As her last name suggests, Philomena Cunk (“cunk” can be translated as “to crash” in French), the main character of this fiction stamped “BBC”, is not the sharpest knife in the drawer. This woman wonderfully embodied by Diane Morgan (who already played a bizarre and somewhat pathetic character in After Life by Ricky Gervais) is, however, entrusted with the arduous task of telling the story of Humanity in a documentary series of thirty minutes in five opuses.

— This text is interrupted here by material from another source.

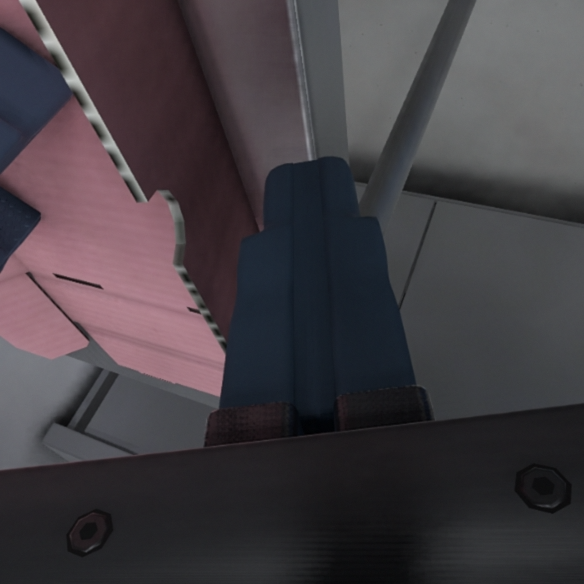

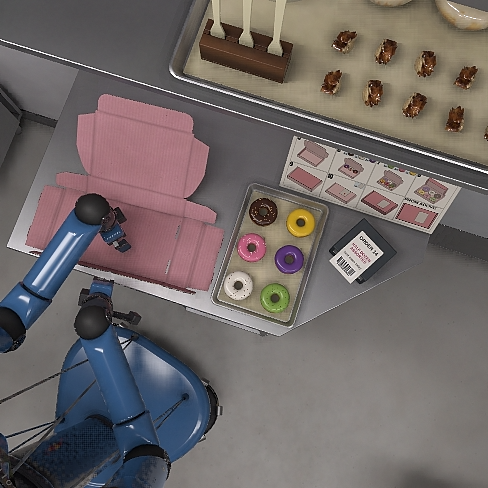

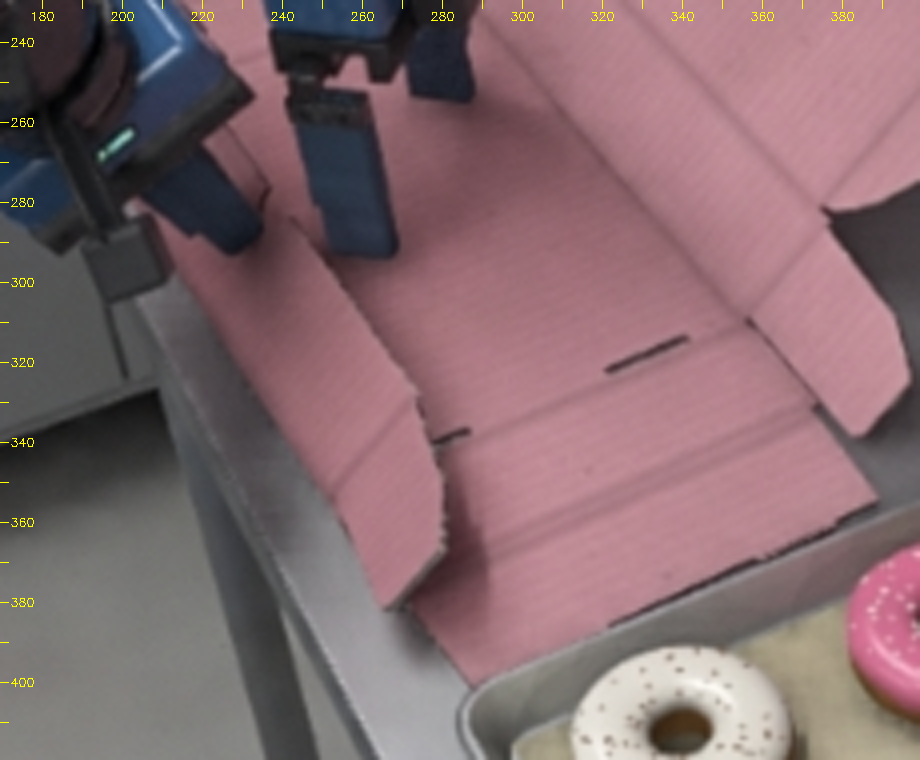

In form, nothing to complain regarding, everything is perfect. Between an infographic and a reconstruction, Philomena strolls through the most emblematic places of the globe (Florence, Rome, Athens…) sporting a serious face of circumstance, distilling a voice-over worthy of the greatest English-speaking historical docs. In front of his microphone, are linked, moreover, eminent experts: an archaeologist from the “University of London”, a philologist from the British Museum or an Egyptologist…. A panel to show to all students enrolled in journalism school.
The future of journalism?
Basically, on the other hand, it is the cata. Philomena – originally imagined by Charlie Brooker as a “cupcake blogger” – pours into the uneasiness à la Raphaël Mezrahi (in a more subtle way), the anachronisms of podcast Breaking Old Newsthe naivety of an elementary school newspaper reporter, the shortcomings of Michael Scott (The Office) in social intelligence. With a few drops of conspiracy, crude product placements, contempt for our ancestors, and personal anecdotes completely off the mark. Rather judge the relevance of his questions…
Why do you say there is a mystery around the pyramids when they are obviously big bricks in a triangle? Who invented civilization? Did Zeus approve the creation of the Olympic Games? Was Jesus Christ the first victim of cancel culture? Did the birth of Venus happen this way? In front of Botticelli’s painting and with the accent of Bolton (near Manchester). In short, it’s as absurd as it is tasty.
The real experts, aware of the tone of the show, but not of the questions, are impressively serene and self-deprecating when they try to respond, in the most serious way, to its questions. With, as a bonus, a recurring joke “Made in Belgium” that works all the time, around “Pump Up the Jam” by Technotronic.
Cunk on Earth – Mockumentary by Charlie Brooker – Director: Christian Watt – With Diane Morgan – 5 × 30′, from 01/31 (Netflix).